Of all the changes, vaccination-induced the expansion of IgDCD85j+CD27+ B cells. The B cell expansion persisted months after vaccination. IgDCD85j+CD27+ B cells were also seen in patients in the convalescent phase of COVID-19.
IgDCD85j+CD27+ B cells were not found in plasma samples of uninfected individuals and not vaccinated. However, the researchers note that these cells do not last for more than six months after vaccination, suggesting they are more effector B cells than memory B cells.

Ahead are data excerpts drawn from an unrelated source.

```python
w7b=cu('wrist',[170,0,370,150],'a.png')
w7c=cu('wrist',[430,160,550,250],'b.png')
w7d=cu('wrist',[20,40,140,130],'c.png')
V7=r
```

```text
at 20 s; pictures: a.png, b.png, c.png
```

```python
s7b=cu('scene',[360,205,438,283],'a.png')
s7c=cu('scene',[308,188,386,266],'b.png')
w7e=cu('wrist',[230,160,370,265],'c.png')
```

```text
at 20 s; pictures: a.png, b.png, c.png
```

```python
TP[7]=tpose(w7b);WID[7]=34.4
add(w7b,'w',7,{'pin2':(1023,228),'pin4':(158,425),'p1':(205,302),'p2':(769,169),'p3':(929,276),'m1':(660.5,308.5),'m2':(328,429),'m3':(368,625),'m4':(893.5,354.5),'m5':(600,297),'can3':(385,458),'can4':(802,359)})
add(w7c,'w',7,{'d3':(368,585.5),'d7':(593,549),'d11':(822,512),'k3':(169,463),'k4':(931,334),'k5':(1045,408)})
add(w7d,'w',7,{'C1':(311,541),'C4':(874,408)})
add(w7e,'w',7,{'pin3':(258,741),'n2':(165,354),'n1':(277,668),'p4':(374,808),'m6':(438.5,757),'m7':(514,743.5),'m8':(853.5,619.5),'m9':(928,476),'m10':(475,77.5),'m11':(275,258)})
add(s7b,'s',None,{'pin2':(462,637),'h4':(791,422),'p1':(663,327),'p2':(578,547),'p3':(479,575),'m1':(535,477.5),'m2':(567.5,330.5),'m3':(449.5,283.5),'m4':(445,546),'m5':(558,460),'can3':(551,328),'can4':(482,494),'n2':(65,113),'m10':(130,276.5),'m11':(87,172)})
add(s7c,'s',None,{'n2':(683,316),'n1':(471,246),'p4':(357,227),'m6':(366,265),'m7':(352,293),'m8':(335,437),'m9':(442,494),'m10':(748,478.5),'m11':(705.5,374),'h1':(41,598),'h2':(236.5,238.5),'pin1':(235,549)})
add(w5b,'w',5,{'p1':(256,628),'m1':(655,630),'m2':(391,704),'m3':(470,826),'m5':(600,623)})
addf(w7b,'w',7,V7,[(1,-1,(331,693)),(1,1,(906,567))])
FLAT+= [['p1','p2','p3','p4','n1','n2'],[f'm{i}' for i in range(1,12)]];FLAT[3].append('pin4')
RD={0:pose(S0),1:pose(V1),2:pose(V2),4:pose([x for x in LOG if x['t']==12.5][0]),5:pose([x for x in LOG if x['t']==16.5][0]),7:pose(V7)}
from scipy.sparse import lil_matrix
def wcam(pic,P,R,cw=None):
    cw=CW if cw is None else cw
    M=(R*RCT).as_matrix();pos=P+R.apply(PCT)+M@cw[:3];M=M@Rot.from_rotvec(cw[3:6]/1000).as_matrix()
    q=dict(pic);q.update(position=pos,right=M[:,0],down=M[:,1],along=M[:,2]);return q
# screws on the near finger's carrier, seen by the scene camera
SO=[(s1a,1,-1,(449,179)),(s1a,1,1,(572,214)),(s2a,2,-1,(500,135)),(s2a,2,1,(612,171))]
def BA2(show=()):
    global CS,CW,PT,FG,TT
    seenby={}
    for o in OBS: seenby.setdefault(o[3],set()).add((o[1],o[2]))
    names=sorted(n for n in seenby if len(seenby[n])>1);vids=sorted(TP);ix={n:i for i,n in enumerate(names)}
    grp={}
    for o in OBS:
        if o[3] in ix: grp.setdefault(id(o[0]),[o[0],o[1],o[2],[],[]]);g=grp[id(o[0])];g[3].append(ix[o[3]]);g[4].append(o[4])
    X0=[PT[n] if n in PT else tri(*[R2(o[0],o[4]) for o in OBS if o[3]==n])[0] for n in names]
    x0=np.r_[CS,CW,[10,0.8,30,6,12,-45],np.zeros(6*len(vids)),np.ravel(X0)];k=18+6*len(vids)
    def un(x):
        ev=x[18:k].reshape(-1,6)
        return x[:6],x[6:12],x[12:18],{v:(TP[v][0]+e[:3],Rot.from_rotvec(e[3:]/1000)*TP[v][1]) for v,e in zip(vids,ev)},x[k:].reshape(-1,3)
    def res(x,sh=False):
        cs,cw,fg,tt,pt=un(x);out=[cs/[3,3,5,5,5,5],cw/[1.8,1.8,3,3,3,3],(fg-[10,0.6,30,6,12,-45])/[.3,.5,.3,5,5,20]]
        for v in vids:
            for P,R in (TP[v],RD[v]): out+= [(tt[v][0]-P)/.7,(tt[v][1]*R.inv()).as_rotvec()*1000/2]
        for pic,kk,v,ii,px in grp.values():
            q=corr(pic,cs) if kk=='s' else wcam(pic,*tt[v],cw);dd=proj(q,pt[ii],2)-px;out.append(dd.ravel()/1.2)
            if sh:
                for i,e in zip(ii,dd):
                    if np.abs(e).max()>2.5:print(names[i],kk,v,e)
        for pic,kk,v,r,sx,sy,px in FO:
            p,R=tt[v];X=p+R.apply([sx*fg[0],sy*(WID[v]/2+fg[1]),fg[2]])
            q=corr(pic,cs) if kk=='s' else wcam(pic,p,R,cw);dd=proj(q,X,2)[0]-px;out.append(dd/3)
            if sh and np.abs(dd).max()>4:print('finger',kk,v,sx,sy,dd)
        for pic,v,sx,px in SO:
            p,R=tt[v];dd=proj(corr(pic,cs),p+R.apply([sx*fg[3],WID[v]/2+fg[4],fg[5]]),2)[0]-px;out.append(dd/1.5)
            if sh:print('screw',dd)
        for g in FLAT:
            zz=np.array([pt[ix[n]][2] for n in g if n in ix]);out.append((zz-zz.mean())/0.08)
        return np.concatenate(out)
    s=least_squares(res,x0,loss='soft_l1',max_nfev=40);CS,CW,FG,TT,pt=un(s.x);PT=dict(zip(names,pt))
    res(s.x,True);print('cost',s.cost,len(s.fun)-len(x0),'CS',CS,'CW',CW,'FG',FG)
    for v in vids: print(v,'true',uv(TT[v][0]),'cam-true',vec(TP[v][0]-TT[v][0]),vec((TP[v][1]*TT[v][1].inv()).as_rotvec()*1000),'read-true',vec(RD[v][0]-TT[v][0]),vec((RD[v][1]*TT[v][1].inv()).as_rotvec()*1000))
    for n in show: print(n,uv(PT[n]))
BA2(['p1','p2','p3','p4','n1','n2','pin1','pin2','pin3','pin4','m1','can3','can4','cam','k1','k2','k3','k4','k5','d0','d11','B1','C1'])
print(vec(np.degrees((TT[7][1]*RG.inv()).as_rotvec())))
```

Another group of B cells, IgD- CD27+ CD85j- CD38int, expanded the most after vaccination and infection.
Changes to pre-existing resting memory B cells
Uninfected and unvaccinated individuals showed high levels of pre-existing spike binding B cells that target SARS-CoV-2. However, exposure to only other seasonal coronaviruses makes it harder to recognize the spike proteins of other coronaviruses such as SARS-CoV-2.
A large number of spike-binding B cells are found in the IgD+CD27- “naive” gate as well as the unswitched memory population, “switched memory” B cell gate, and the IgDCD27- switched CD27- B cell population.
The majority of spike-binding B cells targeting SARS-CoV-2 and the Omicron variant are comprised of naive follicular B cells. Unvaccinated and uninfected individuals lack RBD-binding B cells.
After vaccination or infection, the number of spike-binding resting naive follicular B cells decreased, suggesting an expansion of other B cells and potential activation of spike-binding naive follicular B cells on an as-needed basis.
A small percentage of spike-binding B cells are resting unswitched memory B cells made up of marginal zone B cells. However, the proportion of marginal zone B cells is not reduced after infection and vaccination, suggesting limited or no activation in this naive B cell population.
Infection and vaccination also caused the decline of pre-existing resting CD27+ switched memory B cell compartment. However, pre-existing CD27-negative switched memory B cell compartments of spike-binding proteins further expanded after vaccination and infection.
Compared to receptor-binding B cells targeting the wild-type SARS-CoV-2, the pre-existing CD27-resting switched memory B cell compartment is one of the most dominant and long-lasting antigen-specific memory B cell populations in vaccinated individuals six months after vaccination but before a booster shot.
Cross-reactivity of B cell memory populations against Omicron
Six months after vaccination caused a majority of pre-existing memory B cells to morph into RBD-binding memory B cells. The researchers also observed that RBD-binding B cells were the most dominant among vaccinated individuals.
Given the rise of Omicron-related COVID-19 cases, the researchers investigated how booster shots affect memory B cell’s actions against the new variant of concern.
Boosting did not increase the frequency of RBD-binding B cells that recognize Omicron’s RBD. However, it did induce differentiation and expansion of pre-existing switched memory B cells such as CD27+ and CD27- which held bind Omicron’s RBD. Additionally, a booster increased the frequency of wild-type spike-binding B cells that expand to target and bind Omicron.
*Important notice: medRxiv publishes preliminary scientific reports that are not peer-reviewed and, therefore, should not be regarded as conclusive, guide clinical practice/health-related behavior, or treated as established information.